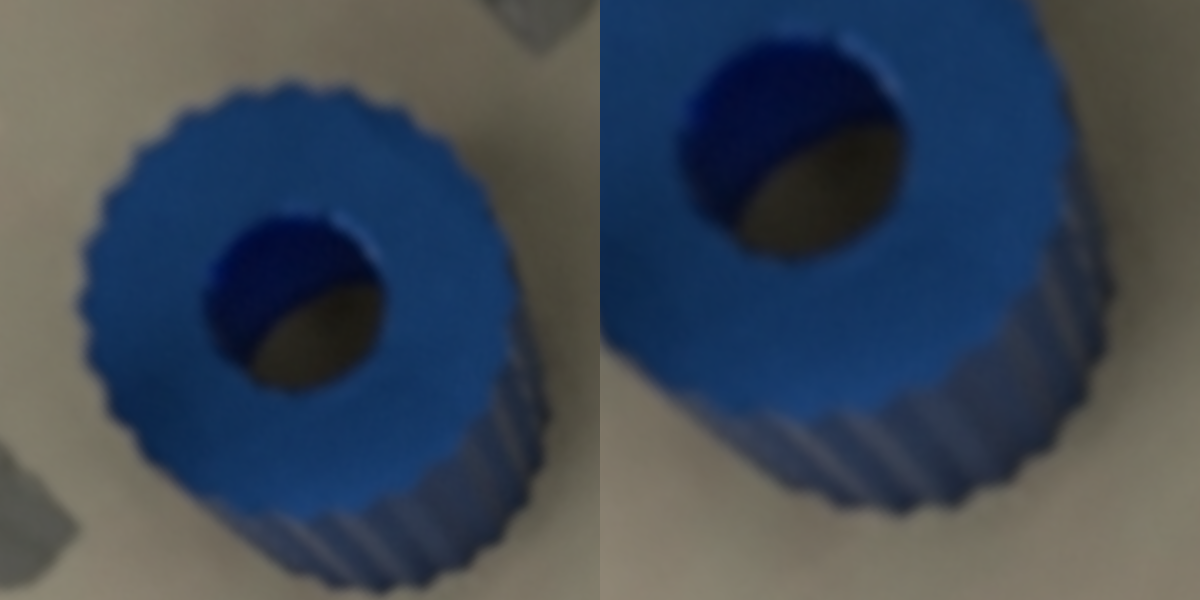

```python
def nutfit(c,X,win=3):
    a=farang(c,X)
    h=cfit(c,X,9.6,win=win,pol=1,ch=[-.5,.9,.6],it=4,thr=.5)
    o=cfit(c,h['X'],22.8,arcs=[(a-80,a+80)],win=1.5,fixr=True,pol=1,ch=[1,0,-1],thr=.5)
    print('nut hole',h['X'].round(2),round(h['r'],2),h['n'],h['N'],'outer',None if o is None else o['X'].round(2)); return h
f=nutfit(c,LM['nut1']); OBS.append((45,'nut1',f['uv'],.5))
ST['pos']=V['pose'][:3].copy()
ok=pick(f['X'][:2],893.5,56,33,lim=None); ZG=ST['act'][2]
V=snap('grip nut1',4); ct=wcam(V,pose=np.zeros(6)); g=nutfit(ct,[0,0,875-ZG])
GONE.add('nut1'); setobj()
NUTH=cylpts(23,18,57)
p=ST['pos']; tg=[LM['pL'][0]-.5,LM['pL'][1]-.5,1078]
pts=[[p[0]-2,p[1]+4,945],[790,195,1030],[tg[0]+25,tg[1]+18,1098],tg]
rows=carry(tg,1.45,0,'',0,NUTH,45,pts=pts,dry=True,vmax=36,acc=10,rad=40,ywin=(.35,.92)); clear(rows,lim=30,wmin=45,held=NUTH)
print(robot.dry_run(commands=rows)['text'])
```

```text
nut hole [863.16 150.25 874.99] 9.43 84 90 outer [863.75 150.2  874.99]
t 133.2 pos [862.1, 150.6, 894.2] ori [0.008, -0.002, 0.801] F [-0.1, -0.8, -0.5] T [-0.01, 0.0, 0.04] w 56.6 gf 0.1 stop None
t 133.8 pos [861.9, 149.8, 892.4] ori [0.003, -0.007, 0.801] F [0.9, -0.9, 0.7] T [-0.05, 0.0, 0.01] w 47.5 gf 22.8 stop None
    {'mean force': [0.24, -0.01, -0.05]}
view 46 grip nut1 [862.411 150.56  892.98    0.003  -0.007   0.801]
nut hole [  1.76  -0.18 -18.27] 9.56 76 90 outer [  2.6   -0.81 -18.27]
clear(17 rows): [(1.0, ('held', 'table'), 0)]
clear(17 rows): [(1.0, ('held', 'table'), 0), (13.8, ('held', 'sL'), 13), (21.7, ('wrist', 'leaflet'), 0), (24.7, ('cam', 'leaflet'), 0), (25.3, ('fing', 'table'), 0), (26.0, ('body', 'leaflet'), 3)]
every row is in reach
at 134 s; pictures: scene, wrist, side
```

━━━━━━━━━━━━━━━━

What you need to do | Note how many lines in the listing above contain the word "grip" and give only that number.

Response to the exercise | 2